During the last seven years in Olympia, I’ve pretended to stand up for Washington’s consumers and middle class.
But I’m not not who I say I am.
While Wall Street greed led us into the worst financial crisis since the Great Depression, I said it was the “wrong approach” for states to regulate the reckless behavior of Big Banks.1
As the financial crisis was mounting, I accepted tens of thousands in campaign contributions2 while attacking other attorneys general who waged aggressive campaigns against the reckless behavior on Wall Street.3
I’ve consistently turned my back on middle class families and sided with Big Oil.

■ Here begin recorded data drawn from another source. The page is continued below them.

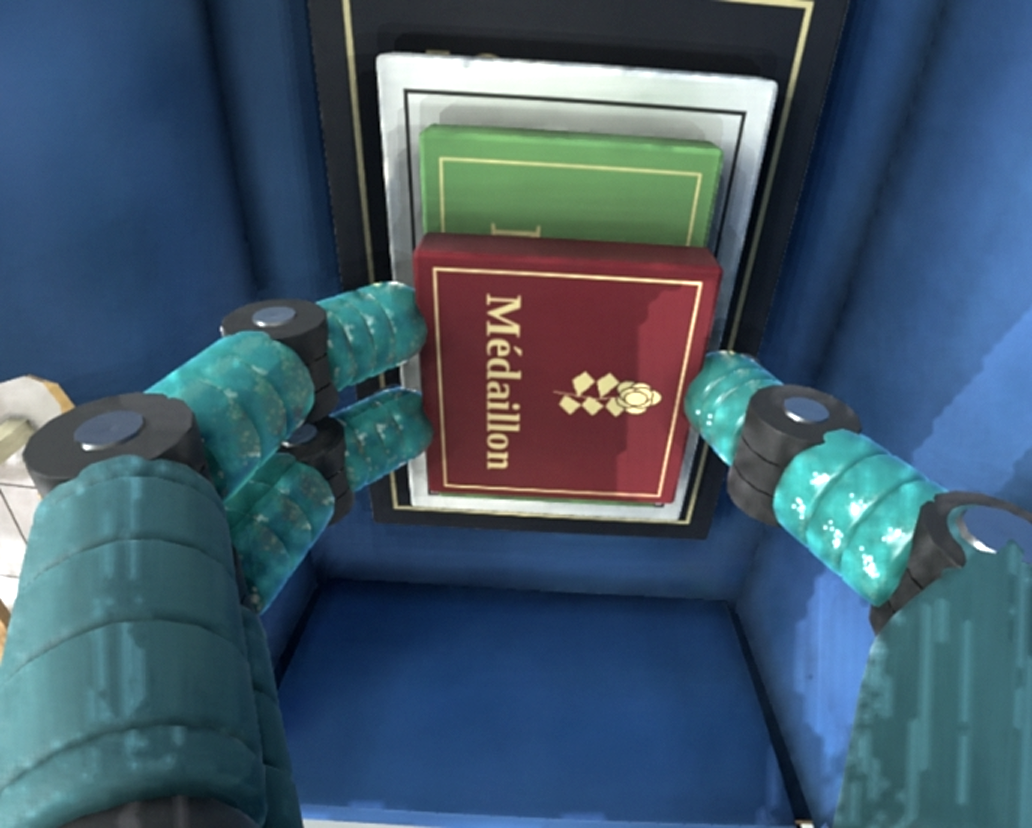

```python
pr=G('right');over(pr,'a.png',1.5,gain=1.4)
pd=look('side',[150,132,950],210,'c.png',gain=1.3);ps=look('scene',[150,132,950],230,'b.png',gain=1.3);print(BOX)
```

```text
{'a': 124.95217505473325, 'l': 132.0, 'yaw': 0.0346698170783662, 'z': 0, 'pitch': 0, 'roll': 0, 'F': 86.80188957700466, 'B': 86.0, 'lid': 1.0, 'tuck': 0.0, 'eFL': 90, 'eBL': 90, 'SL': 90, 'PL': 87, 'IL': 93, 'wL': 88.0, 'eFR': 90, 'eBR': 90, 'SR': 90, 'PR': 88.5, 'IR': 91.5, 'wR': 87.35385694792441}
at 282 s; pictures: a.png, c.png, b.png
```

To the Seattle Times, I described calls to use my office to help lower consumer gas prices as “troubling.”4 I told the Tacoma News Tribune that gas retailers were “free to charge whatever price they choose.”5
Under my tenure, consumer protection services in Washington have suffered. I cut my consumer protection division by fifteen percent6 and recently submitted another $523,000 in cuts to consumer protection for the 2012 budget.7
CITATIONS
1 Joel Connelly, Seattle Post-Intelligencer, Sept. 19, 2008.
2 National Institute on Money in State Politics, accessed Dec. 14, 2009.
3 Seattle Weekly, Sept. 24, 2008.
4 Seattle Times, Oct. 23, 2004.
5 Tacoma News Tribune, April 27, 2006.
6 Bert Caldwell, Spokesman-Review, March 13, 2011.
7 Office of the Attorney General, 2012 Supplemental Budget Cuts, Sept. 22, 2011.